Baru-baru ini saya menghadiri suatu seminar hidup berkeluarga dalam rangka yubileum Hati Kudus Yesus di Paray le Monial, Perancis. Suatu pasutri memberi “alasan” mengapa mereka memutuskan untuk mempunyai anak (keturunan) sampai 7 anak, sangat berbeda dengan pendapat umum orang Eropa yang membatasi keturunan paling banyak 2. Mereka bersaksi bahwa dengan punya banyak anak mereka harus mengisi hidup perkawinan mereka dengan kurban2 hidup. Apa itu? Mereka berkurban untuk mengesampingkan hobby punya mobil mewah, traveling menikmati tempat2 pariwisata, sebagai istri atau ibu berkurban untuk tidak mempertahankan kecantikan tubuh dsb…pasutri ini mau berkurban waktu untuk dekat dengan anak2, memperhatikan, memelihara, membesarkan anak2 mereka, agar mereka menjadi generasi penerus penuh kasih dan damai, sehingga dunia akan sedikit berubah sebagai tempat yang layak dihuni dalam kasih dan damai.

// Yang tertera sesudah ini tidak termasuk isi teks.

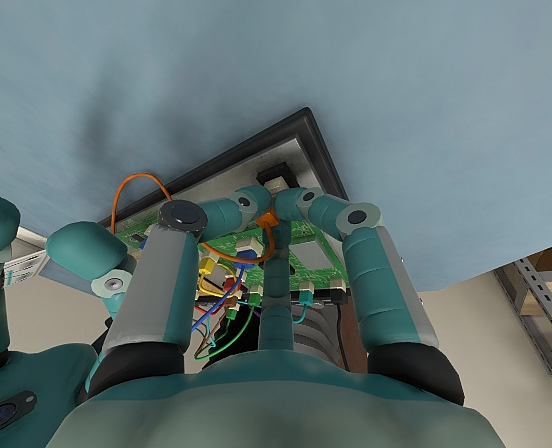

Kalau mereka yang hidup berkeluarga harus mencari alasan spiritual untuk berbuah dalam kasih dengan mau berkurban demi …. Apalagi para imam yang telah diberi karunia selibat (tidak berkeluarga) harus mempunyai alasan spiritual yang tiada lain karena cintaNya kepada Kristus dan gerejaNya dengan kurban2 hidup. Tepatlah nasihat Paulus untuk berani berkurban bagi umat Filipi: “Hendaklah kamu dalam hidupmu bersama, menaruh pikiran dan perasaan yang terdapat juga dalam Kristus Yesus, yang walaupun dalam rupa Allah, tidak menganggap kesetaraan dengan Allah itu sebagai milik yang harus dipertahankan, melainkan telah mengosongkan diriNya sendiri, dan mengambil rupa seorang hamba, dan menjadi sama dengan manusia. Dan dalam keadaan sebagai manusia, Ia merendahkan diriNya dan taat sampai mati bahkan mati di kayu salib.”

Marilah kita berdoa terutama bagi imam2 baru yang ditahbiskan hari ini untuk bertekun dalam kekuatan salib Tuhan yang mencirikan hidup imamat mereka sebagai pengalaman keselamatan, pengurbanan hidup sebagai perjuangan iman yang operasional, karena begitu seorang imam memutuskan tidak pada pengalaman keselamatan dank urban ini, tamatlah riwayatnya. Amin.